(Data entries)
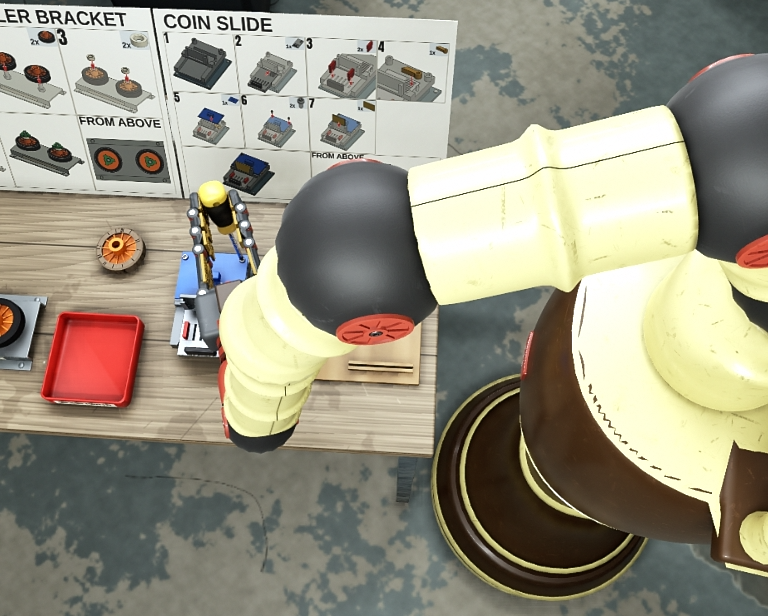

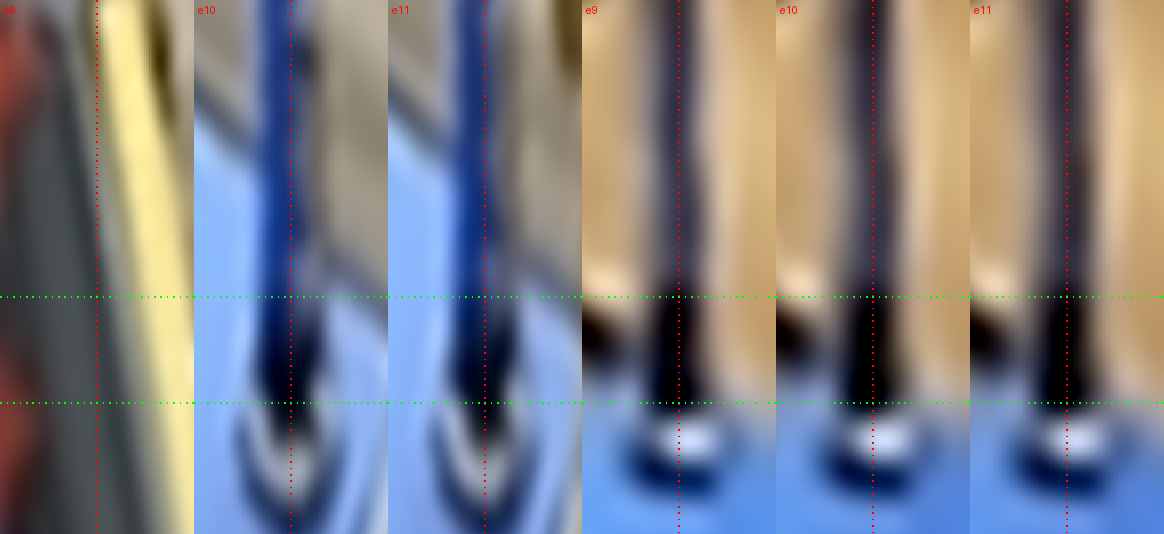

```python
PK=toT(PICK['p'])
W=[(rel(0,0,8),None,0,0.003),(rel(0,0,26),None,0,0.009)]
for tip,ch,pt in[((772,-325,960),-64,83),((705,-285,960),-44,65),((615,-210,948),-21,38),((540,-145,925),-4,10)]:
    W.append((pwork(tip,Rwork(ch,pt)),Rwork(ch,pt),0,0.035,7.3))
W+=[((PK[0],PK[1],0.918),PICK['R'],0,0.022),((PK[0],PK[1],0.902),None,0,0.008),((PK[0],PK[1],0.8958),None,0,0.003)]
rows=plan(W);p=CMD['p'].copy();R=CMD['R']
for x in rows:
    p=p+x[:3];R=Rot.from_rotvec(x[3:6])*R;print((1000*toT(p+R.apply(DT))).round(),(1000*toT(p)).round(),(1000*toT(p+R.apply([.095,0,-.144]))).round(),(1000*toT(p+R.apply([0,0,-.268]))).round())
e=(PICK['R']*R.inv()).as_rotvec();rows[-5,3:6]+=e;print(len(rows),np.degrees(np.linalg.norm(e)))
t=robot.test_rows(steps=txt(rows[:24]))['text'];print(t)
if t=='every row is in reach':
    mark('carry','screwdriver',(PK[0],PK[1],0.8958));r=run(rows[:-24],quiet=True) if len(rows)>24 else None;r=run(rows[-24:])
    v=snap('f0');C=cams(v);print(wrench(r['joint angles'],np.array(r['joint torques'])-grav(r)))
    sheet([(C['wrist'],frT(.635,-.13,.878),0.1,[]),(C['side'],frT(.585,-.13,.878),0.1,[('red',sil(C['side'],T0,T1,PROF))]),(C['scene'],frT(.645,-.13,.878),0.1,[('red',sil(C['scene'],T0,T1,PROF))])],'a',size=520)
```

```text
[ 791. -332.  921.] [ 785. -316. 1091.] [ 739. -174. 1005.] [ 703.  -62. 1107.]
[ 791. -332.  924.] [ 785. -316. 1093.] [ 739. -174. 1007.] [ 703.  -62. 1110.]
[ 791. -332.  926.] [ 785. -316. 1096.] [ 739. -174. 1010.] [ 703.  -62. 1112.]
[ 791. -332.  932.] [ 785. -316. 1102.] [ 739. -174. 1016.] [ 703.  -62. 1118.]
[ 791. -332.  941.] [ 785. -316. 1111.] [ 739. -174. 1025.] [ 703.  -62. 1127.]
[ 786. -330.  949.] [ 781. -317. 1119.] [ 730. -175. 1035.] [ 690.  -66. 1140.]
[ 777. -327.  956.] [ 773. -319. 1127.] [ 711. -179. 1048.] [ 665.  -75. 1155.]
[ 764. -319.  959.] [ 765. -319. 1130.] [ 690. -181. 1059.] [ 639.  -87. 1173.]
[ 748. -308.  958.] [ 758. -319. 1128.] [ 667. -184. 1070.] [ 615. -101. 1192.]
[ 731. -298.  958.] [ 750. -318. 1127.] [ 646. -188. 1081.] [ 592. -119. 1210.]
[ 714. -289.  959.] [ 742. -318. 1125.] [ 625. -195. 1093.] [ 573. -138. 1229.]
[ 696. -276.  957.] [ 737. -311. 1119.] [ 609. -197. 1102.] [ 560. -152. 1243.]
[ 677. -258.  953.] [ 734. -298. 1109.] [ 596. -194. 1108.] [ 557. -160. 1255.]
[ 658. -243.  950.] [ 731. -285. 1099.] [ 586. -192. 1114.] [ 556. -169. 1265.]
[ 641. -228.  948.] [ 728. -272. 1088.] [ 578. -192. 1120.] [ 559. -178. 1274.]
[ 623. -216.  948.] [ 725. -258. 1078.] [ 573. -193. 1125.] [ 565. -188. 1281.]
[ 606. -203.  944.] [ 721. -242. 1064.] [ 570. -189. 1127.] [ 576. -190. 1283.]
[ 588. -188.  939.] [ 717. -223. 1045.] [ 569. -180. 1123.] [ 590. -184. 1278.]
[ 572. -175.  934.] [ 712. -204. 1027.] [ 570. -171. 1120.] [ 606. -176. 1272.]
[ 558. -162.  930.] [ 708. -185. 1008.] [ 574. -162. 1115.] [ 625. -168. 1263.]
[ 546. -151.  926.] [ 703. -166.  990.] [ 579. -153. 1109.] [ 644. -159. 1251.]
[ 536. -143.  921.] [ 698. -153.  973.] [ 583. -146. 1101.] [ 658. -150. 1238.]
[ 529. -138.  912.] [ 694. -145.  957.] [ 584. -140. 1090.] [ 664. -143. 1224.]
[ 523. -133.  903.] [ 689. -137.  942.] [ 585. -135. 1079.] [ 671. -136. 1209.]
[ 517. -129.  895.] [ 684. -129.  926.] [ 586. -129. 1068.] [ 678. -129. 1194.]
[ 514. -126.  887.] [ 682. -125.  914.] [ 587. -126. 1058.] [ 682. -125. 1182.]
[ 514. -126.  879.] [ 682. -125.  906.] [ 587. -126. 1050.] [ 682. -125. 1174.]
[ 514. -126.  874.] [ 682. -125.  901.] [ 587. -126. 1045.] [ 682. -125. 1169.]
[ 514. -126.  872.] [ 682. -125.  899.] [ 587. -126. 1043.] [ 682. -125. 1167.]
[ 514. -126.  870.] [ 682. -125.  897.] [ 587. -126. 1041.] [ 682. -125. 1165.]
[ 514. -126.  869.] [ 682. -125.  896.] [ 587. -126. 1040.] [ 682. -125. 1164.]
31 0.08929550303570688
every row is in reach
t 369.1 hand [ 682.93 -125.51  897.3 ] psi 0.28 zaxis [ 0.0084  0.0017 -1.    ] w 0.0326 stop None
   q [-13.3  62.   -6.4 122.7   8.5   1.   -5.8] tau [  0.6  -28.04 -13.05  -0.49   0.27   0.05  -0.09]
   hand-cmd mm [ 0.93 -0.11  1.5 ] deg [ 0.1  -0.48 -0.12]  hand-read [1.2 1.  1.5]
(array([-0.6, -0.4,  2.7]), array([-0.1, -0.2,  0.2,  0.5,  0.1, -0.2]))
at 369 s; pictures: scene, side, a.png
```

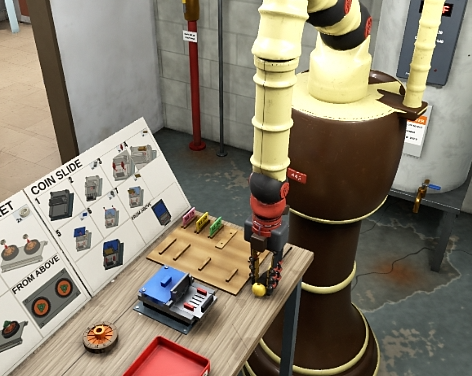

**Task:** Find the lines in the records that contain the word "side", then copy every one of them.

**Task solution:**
    sheet([(C['wrist'],frT(.635,-.13,.878),0.1,[]),(C['side'],frT(.585,-.13,.878),0.1,[('red',sil(C['side'],T0,T1,PROF))]),(C['scene'],frT(.645,-.13,.878),0.1,[('red',sil(C['scene'],T0,T1,PROF))])],'a',size=520)
at 369 s; pictures: scene, side, a.png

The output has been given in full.